Designing for Accessibility: Berkeley students are reimagining fintech for the visually-impaired
At IBSI, we love it when Berkeley students combine their technical skills with entrepreneurial spirits to make the world better for all.
“It’s meaningful to design experiences that genuinely make life more independent and fairer for all people” – Sejin Kim and Jessie Deng
In an increasingly digital world, financial independence is often just a click away—unless the digital tools built to facilitate that independence aren’t built for you. For Sejin Kim and Jessie Deng (UC Berkeley MIMS ’26), the realization that digital banking services could create “disadvantage through structural inequalities” sparked a drive to change the status quo.
Their project – Improving Accessibility in Everyday Banking: Designing for Vision-Impaired Users – is supported by our Lab for Inclusive FinTech (LIFT) and aims to dismantle the barriers that blind and low-vision (BLV) users face in everyday banking, transforming a source of stress into an experience of trust and autonomy.
When inclusive services don’t include you
These usability gaps create more than just annoyance; they create risk and exclusion, eroding confidence and autonomy for this user group.
For the 7 million visually impaired individuals living in the US —a number expected to rise as the population ages—banking apps often present challenges and, in some cases, insurmountable hurdles. Through conversations with accessibility experts, including Lucy Greco, Sejin and Jessie gained critical insight into the experience of BLV individuals and digital banking services.
They identified pain points that many sighted users take for granted. Mobile check deposits, for instance, are heavily camera-dependent, sometimes lacking the audio guidance necessary for a blind user to align a check. Similarly, digital bank statements are distributed as unstructured PDFs that are unreadable by screen readers, leaving users unable to independently review their own transaction records.
These usability gaps create more than just annoyance; they create risk and exclusion, eroding confidence and autonomy for this user group.
Beyond compliance to universal design
Sejin and Jessie are not just looking to patch existing bugs; they aim to propose “inclusive solutions that could scale across fintech platforms“.
For them, this project is about addressing the tangible impacts of inadequate user design – something they are learning in their graduate courses and eager to apply in solutions that can have real impacts on people’s lives. “We became passionate about designing for real problems,” the team notes.

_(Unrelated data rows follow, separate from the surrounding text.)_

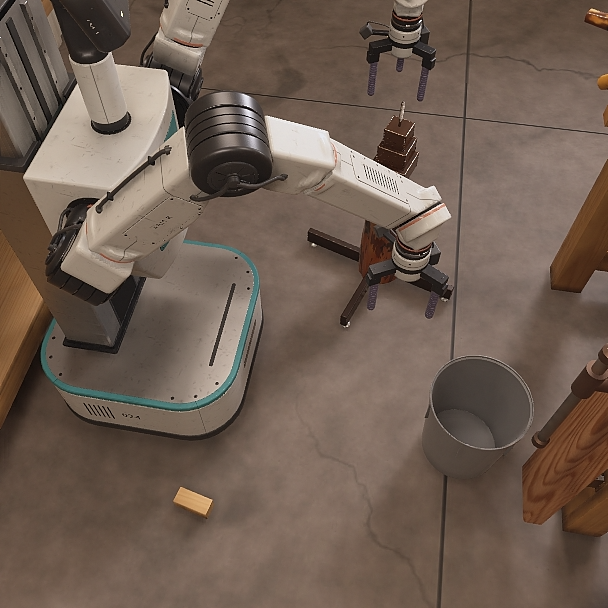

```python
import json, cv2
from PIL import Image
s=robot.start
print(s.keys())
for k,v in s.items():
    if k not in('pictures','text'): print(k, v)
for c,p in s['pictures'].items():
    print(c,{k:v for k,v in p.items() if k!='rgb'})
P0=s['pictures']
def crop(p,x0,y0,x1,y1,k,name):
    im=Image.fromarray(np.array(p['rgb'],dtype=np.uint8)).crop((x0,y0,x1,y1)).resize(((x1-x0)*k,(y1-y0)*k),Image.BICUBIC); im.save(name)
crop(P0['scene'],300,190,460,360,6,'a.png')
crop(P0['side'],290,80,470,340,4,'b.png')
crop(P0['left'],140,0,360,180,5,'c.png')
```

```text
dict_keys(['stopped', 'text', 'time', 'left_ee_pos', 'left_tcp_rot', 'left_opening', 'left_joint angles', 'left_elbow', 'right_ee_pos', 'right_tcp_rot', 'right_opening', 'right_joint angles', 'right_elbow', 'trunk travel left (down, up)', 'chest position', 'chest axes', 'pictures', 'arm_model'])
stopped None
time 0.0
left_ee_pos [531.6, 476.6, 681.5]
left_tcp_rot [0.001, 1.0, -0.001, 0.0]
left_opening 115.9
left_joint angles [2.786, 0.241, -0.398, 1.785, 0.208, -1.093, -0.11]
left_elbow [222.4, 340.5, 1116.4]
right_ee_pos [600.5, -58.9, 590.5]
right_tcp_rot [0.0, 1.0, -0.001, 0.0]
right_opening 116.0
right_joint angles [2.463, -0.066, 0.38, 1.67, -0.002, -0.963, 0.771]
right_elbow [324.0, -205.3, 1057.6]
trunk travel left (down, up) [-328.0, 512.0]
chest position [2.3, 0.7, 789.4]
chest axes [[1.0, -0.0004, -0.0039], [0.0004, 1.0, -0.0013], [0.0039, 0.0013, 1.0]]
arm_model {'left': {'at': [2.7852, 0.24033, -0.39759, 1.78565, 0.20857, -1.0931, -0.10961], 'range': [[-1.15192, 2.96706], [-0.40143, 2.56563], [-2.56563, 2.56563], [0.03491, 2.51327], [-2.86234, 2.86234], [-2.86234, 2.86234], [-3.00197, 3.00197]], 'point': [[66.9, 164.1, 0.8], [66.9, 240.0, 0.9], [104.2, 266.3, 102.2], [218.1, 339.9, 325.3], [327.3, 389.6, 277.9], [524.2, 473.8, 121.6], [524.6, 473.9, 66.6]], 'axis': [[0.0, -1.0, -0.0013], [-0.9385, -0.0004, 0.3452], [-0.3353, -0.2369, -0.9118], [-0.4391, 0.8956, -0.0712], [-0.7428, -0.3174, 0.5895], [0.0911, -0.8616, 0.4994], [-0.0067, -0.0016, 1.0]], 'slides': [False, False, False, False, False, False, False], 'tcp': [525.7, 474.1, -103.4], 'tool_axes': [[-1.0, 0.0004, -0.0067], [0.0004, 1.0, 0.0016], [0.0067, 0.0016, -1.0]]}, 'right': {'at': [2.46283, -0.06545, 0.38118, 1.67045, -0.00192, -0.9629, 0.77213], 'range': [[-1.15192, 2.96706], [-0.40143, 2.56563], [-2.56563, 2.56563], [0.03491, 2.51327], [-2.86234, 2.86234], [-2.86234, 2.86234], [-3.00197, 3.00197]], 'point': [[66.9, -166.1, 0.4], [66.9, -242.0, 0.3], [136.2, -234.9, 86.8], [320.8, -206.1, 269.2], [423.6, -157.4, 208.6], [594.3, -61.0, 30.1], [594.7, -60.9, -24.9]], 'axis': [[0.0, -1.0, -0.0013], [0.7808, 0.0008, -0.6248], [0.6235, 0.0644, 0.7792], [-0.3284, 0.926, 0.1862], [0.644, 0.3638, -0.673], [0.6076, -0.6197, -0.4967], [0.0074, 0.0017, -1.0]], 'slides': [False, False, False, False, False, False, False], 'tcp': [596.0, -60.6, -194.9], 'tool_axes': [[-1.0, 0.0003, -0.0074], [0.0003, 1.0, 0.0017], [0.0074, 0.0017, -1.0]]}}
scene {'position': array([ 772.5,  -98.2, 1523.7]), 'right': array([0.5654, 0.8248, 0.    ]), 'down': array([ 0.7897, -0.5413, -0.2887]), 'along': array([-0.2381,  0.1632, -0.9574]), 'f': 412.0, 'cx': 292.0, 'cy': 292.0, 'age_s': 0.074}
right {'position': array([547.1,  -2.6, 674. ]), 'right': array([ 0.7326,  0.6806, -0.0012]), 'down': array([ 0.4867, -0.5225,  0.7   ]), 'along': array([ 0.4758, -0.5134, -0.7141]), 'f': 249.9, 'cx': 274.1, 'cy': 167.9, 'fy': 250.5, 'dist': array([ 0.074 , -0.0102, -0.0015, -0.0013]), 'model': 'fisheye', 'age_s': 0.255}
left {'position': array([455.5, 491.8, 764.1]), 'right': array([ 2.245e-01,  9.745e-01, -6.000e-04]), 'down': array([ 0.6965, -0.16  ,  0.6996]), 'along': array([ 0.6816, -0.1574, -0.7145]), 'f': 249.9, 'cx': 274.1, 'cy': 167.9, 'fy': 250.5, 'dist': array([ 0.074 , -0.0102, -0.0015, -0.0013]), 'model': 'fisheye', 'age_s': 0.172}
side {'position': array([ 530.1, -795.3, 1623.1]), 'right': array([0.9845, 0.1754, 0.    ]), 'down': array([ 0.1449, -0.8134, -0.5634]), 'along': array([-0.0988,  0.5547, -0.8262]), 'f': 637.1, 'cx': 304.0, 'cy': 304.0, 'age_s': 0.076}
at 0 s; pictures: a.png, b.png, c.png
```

Under guidance from their professor John Chuang and professor Marti Hearst, their Capstone project focuses on redesigning two high-stakes workflows: financial insights and transactional operations. By employing “accessibility-first principles,” they intend to create reusable UX patterns and accessibility heuristics that extend beyond their specific use case.

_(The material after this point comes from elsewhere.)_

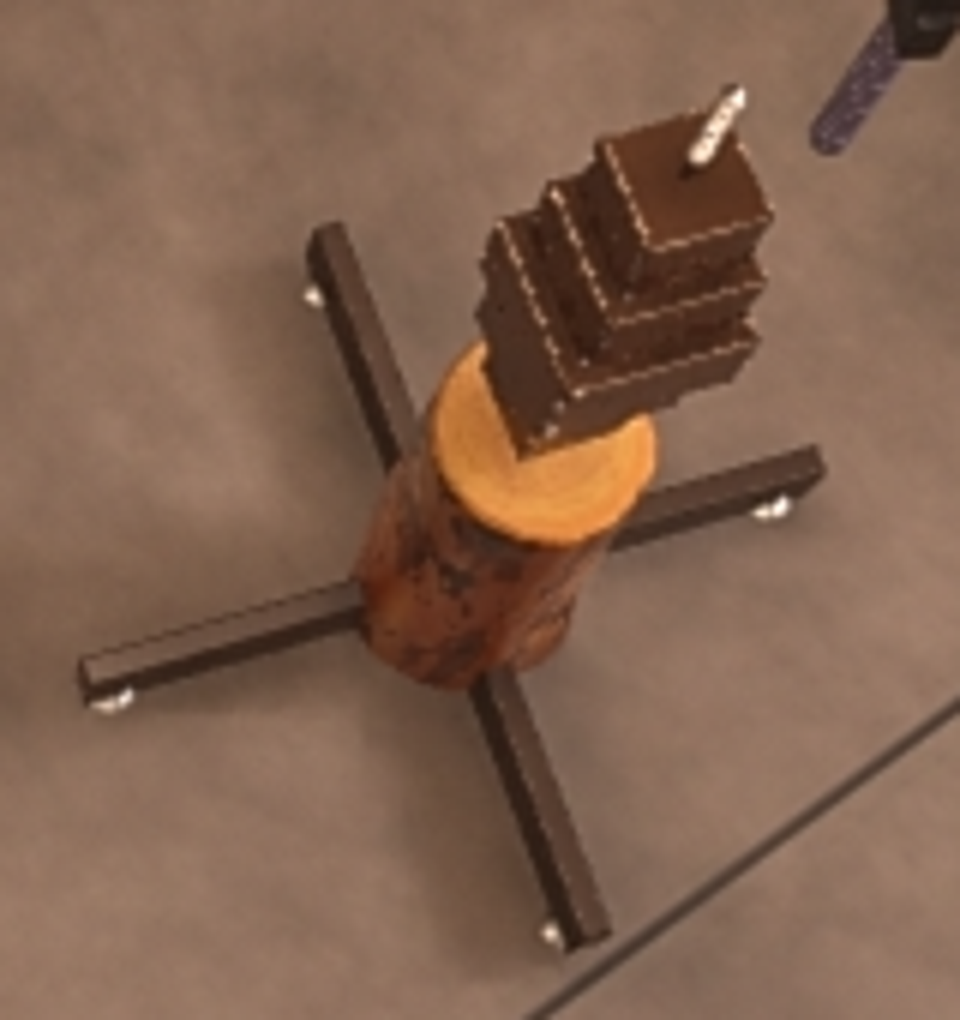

Their goal: establish guidelines for multimodal feedback (audio, haptics) and confirmation flows that provide users with the trust and clarity they currently lack.
The IBSI contribution
Recognizing they possessed the design passion and skills but lacked expertise in other areas, Sejin and Jessie reached out to our LIFT team in Summer 2025.
This mentorship allowed them to refine their survey and interview protocols to ensure they were not only effective but ethical.
We provided multi-level support to the student team, including:
- Technical review and input into the Concept Note – We provided input on the initial drafts of their Concept Note and encouraged a proposal to LIFT.
- Financial support for the student innovation project – The team was awarded $2,000 USD to fund an expanded survey of BLV individuals to inform their problem diagnostic and prototype development.
- Support with understanding and navigating the Institutional Review Board (IRB) process – While daunting for some, we’ve been doing IRB protocols submissions for 20 years! We were happy to support the team as they developed their online protocol and navigated key study design questions. The IRB process, often viewed as a bureaucratic hurdle, proved to be a vital learning experience for the team. It nudged them to reflect on “how dangerous the privacy and financial risks for participants would be” and “how cautious we need to be when conducting research with them”. Our guidance moved them to refine their survey and interview protocols to ensure they were not only effective but ethical in their data collection efforts.
- Connect with experts in the fintech and accessibility spaces. We also encouraged Sejin and Jessie to reach out to broader accessibility groups for their study sample and have introduced them to local industry leaders who are interested in seeing their prototype in action. Both these help the team to “strengthen the logic” of their project.
Looking ahead
The team emphasizes that the barriers in banking affect everything from financial gaps to a person’s basic sense of agency. “It’s meaningful to design experiences that genuinely make life more independent and fairer for all people”.
And to do that well, the team will put LIFT resources to good use – launching a larger-scale survey of 100 BLV individuals to inform their work and applying that learning to their design. As they move toward prototyping and usability testing, their work promises to offer insights transferable to other complex sectors, such as healthcare and education.
To bring their solution design to life, the team has expanded to include graduate students from the I School, Devi Sivakumar, Sarah Algashgari, Michelle Lin, and Willie Macharia, whose skills and perspectives support ongoing development efforts.